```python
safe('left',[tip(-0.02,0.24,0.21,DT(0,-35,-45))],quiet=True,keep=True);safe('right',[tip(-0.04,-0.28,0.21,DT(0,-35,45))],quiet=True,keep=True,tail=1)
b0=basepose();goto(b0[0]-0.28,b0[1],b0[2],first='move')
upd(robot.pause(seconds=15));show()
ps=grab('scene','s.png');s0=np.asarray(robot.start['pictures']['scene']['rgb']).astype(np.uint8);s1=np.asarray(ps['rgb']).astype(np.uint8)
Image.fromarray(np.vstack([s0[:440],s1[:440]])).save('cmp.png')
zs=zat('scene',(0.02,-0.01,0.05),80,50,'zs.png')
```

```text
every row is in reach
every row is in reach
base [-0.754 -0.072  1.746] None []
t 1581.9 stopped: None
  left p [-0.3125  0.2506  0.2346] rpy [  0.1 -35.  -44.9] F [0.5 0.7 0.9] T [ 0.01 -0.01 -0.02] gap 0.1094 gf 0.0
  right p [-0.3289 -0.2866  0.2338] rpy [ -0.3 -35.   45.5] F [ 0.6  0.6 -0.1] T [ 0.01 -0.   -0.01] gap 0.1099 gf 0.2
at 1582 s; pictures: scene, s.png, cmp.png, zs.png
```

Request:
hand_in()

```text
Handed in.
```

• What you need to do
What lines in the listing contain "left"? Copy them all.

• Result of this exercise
safe('left',[tip(-0.02,0.24,0.21,DT(0,-35,-45))],quiet=True,keep=True);safe('right',[tip(-0.04,-0.28,0.21,DT(0,-35,45))],quiet=True,keep=True,tail=1)
  left p [-0.3125  0.2506  0.2346] rpy [  0.1 -35.  -44.9] F [0.5 0.7 0.9] T [ 0.01 -0.01 -0.02] gap 0.1094 gf 0.0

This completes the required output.